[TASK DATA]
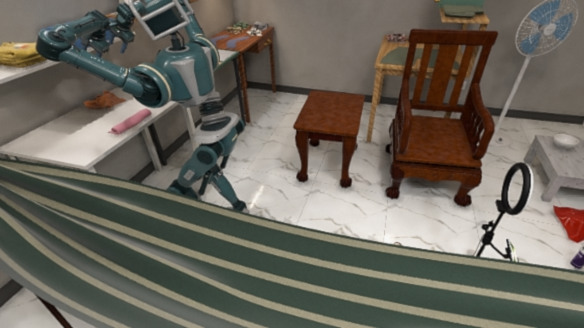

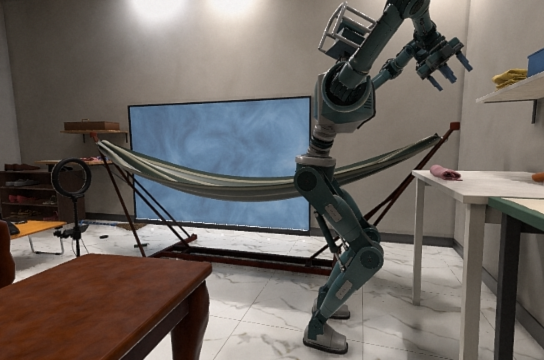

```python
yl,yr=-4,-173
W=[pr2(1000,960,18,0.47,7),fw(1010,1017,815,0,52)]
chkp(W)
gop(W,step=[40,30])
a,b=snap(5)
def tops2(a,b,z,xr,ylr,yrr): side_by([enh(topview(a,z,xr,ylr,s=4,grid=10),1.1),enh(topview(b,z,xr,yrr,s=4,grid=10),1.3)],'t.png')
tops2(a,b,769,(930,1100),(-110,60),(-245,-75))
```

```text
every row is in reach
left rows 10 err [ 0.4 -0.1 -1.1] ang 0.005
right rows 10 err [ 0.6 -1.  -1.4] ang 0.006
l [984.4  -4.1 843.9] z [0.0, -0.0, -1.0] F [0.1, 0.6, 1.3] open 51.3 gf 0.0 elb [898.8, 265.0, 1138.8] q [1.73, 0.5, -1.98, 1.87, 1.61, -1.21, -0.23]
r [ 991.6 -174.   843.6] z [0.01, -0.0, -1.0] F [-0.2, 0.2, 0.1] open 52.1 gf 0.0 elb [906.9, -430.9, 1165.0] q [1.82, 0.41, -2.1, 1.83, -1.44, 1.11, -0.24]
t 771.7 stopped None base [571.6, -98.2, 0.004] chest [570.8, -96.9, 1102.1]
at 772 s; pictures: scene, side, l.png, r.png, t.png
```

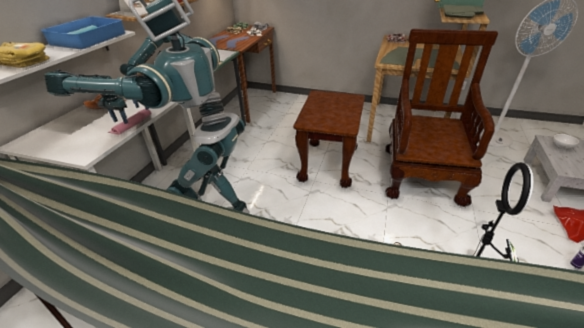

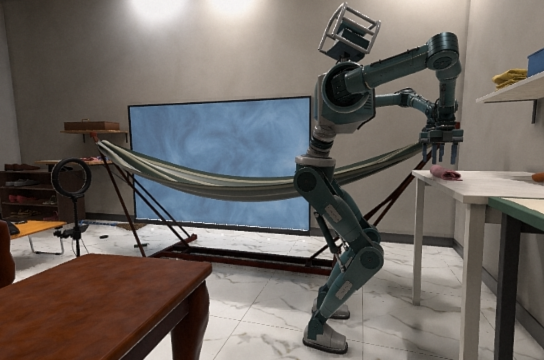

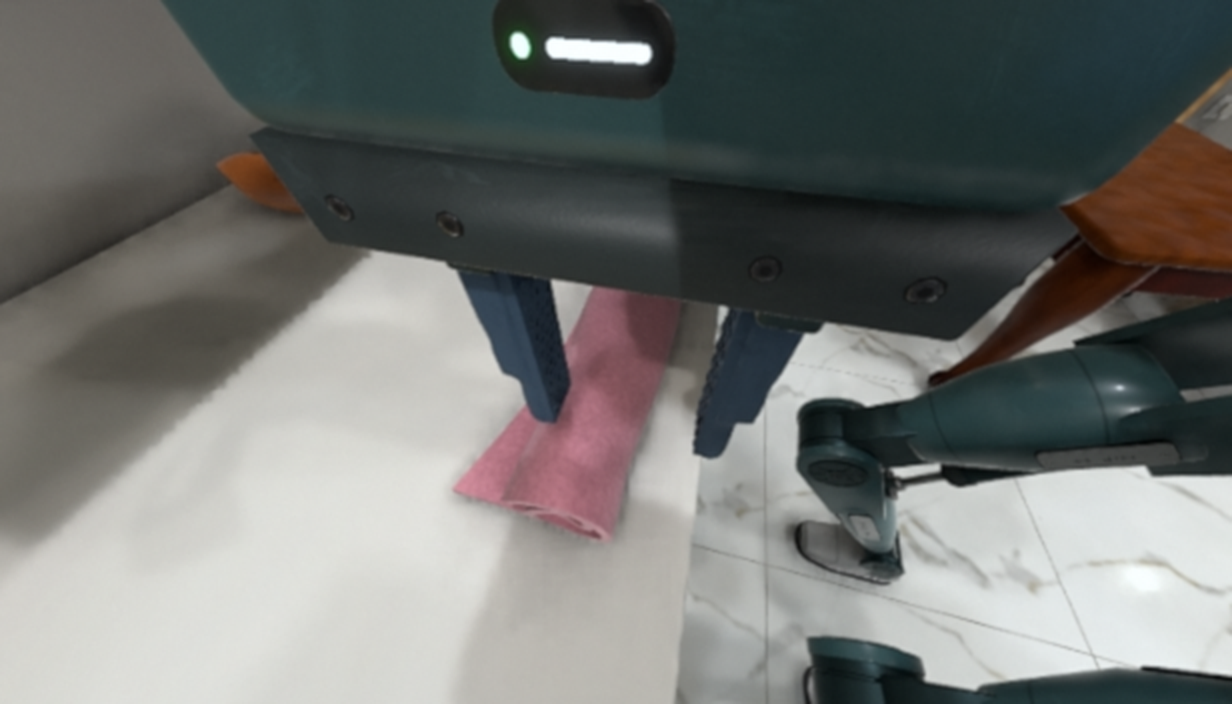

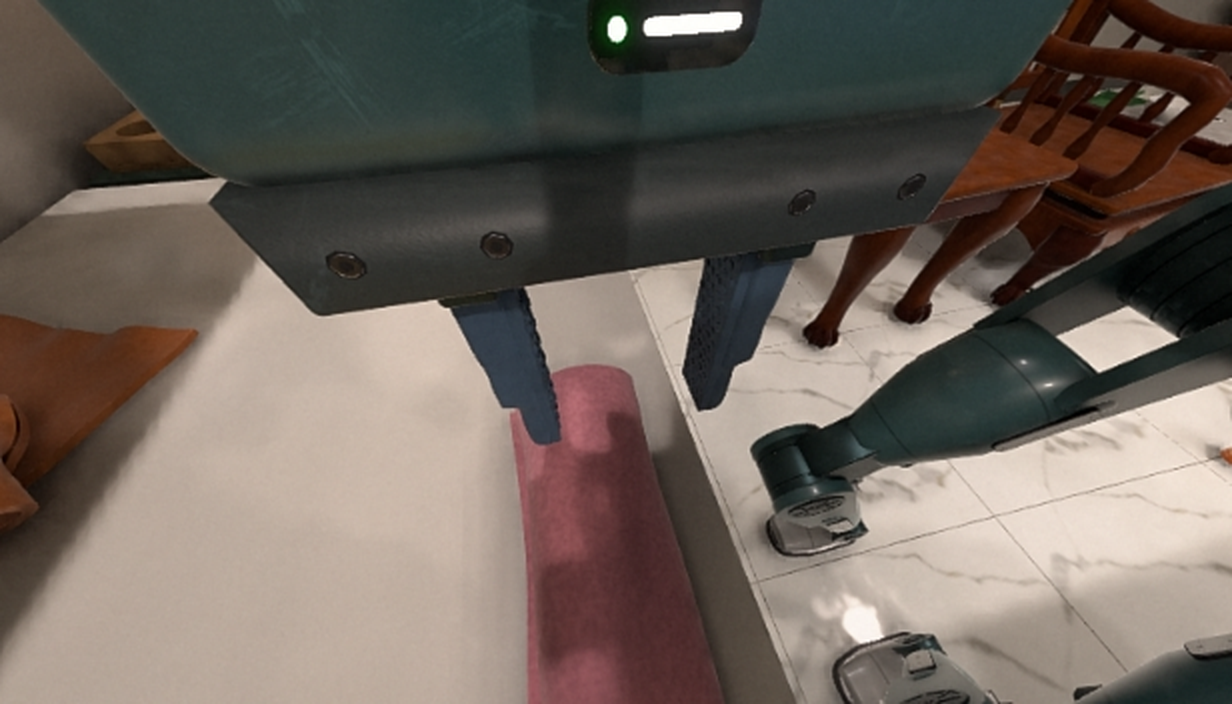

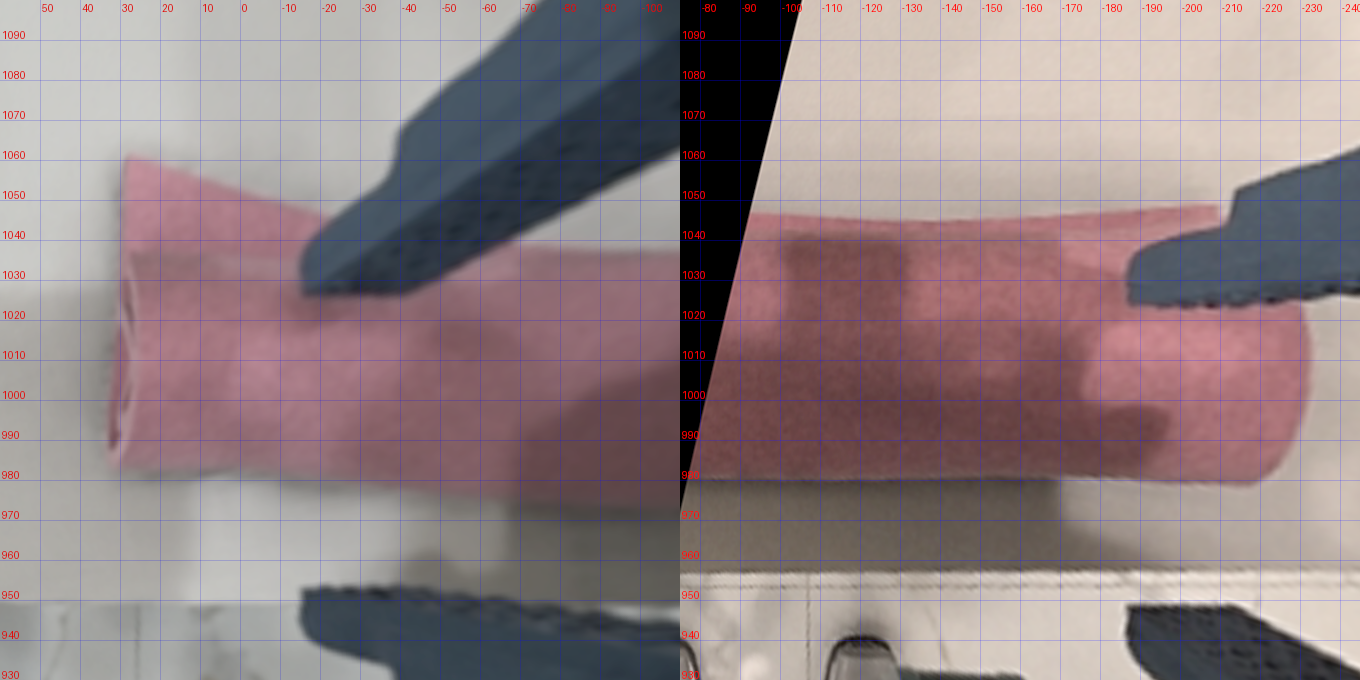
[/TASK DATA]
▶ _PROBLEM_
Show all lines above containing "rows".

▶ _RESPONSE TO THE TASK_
left rows 10 err [ 0.4 -0.1 -1.1] ang 0.005
right rows 10 err [ 0.6 -1.  -1.4] ang 0.006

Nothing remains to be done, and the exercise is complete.